Salah Baoendi started out his mathematical journey in Tunisia and so in that sense he was a minority. He rose to fame in France working in partial differential equations, and then specialized in several complex variables and moved to California. In France Salah learned bureaucratic technique. He was a micromanager and if he was convinced of the benefits and moral righteousness of a course of action, then he could pull all the stops and call in favors from his extensive network across the academic community in order to win any case. Since very few highly successful research mathematicians wanted to spend much of their time on administration, Salah was quite effective behind many a closed door and became popular because he could always score for the profession if needed such as when he headed up the commission to restore Rochester's mathematics department after some ignorant administrators thought they could do better without it. Salah was a long player, and made executive decisions whenever he saw fit. For example he liked to be seen to support undervalued women by inviting them to visit his department when they were in the States.
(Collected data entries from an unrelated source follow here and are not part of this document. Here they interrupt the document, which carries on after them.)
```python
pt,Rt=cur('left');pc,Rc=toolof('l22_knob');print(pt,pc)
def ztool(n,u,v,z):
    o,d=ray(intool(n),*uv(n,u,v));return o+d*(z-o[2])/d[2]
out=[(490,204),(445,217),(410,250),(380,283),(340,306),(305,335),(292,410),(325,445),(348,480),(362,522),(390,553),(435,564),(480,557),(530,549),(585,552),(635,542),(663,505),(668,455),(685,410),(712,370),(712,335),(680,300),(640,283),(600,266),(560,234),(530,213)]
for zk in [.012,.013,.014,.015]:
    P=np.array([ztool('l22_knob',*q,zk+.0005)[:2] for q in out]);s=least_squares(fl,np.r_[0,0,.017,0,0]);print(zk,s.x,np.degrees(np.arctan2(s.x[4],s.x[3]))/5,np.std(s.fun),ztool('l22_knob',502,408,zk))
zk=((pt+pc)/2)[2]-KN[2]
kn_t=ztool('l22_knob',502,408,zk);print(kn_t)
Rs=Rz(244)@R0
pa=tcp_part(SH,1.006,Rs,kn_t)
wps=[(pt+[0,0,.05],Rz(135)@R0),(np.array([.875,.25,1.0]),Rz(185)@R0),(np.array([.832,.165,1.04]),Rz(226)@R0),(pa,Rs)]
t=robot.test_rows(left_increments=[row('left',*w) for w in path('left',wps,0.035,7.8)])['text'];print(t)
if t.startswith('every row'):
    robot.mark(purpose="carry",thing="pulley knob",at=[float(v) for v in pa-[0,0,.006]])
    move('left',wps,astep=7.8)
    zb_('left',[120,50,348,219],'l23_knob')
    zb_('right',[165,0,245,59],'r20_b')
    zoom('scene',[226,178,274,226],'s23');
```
One time when there was a woman speaker in the analysis seminar, there was a question from a member of the audience and the speaker did not appear to know the answer so the person who asked the question rephrased it believing the speaker had not understood. Salah however intervened. "Let her go!" he commanded. He won another case, sparing the speaker humiliation of being seen to not understand their field, showing that Baoendi had departmental authority, and putting an end to an interruption that was wasting audience time. What he did not do however, was supply the answer to the fundamental question, which had been eclipsed, and forgotten by most.

If Arlie Petters is still alive and his demise was only virtual, then perhaps putting him up alongside all these other math greats is going to inspire him to post an update and new profile picture. The internet believes he is far away in Abu Dhabi.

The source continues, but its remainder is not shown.